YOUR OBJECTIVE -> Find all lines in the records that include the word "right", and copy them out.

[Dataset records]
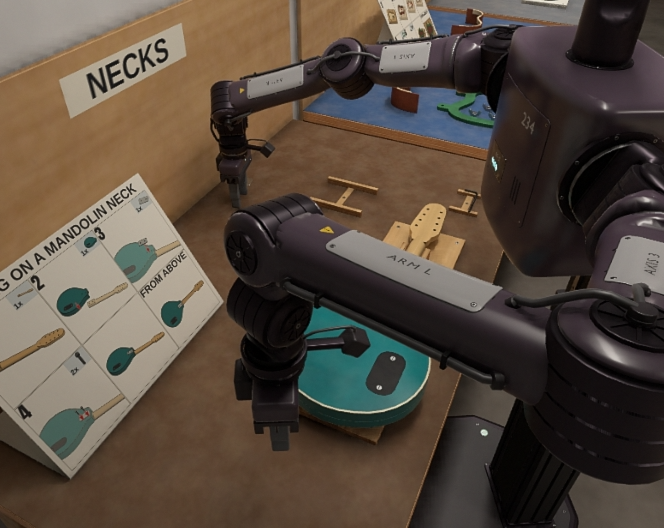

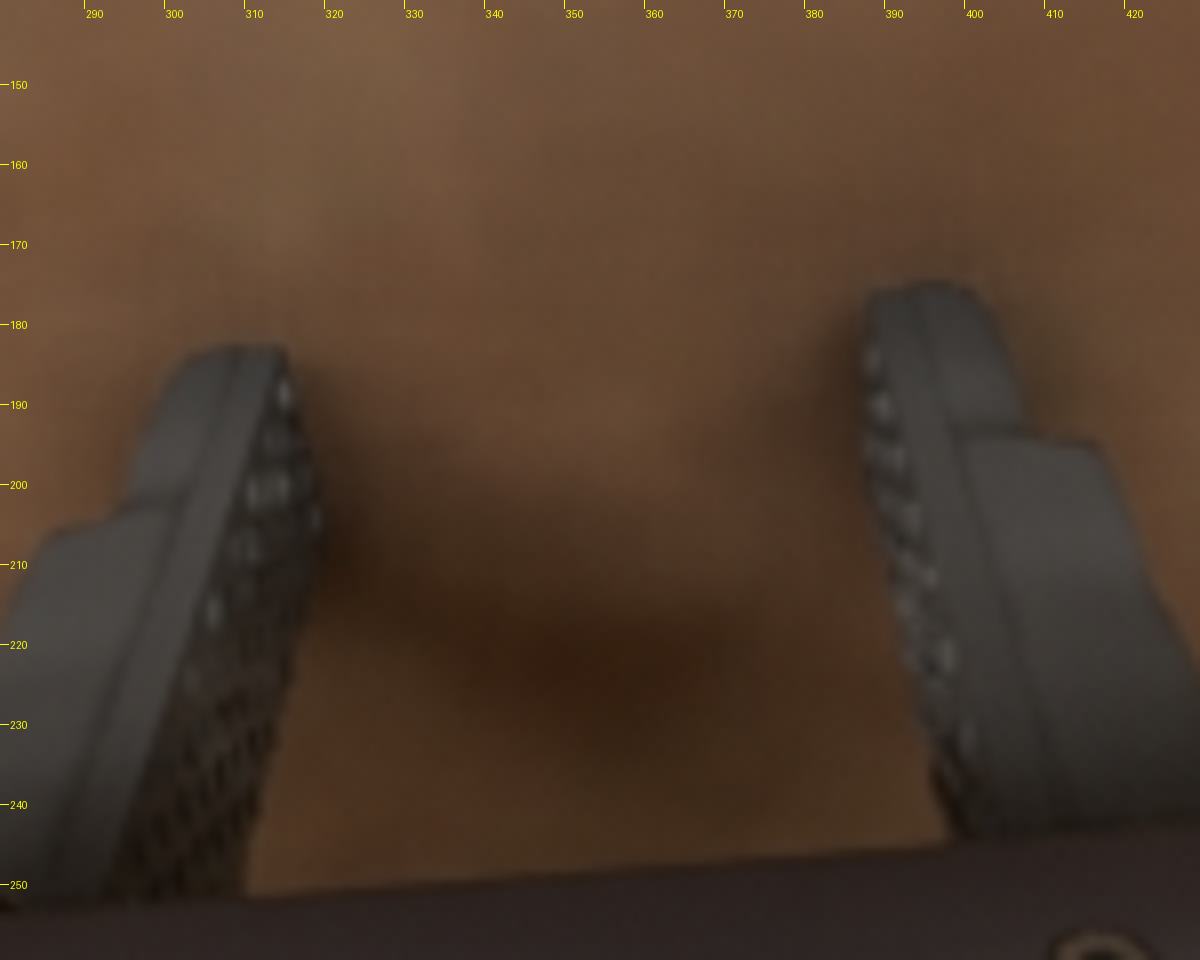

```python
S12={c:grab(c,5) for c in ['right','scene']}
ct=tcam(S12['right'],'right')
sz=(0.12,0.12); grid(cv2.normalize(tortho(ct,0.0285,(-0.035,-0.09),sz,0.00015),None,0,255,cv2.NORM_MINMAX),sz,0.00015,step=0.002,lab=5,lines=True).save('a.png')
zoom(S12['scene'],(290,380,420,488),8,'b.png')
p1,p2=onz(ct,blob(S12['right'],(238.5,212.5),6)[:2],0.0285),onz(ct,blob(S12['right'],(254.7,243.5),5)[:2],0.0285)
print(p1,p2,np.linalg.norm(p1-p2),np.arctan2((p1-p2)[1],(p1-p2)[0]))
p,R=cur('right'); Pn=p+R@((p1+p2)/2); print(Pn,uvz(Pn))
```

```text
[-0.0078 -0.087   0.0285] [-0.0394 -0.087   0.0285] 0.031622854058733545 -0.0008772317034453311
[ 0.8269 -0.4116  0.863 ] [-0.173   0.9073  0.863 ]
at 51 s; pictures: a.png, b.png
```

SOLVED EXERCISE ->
S12={c:grab(c,5) for c in ['right','scene']}
ct=tcam(S12['right'],'right')
p1,p2=onz(ct,blob(S12['right'],(238.5,212.5),6)[:2],0.0285),onz(ct,blob(S12['right'],(254.7,243.5),5)[:2],0.0285)
p,R=cur('right'); Pn=p+R@((p1+p2)/2); print(Pn,uvz(Pn))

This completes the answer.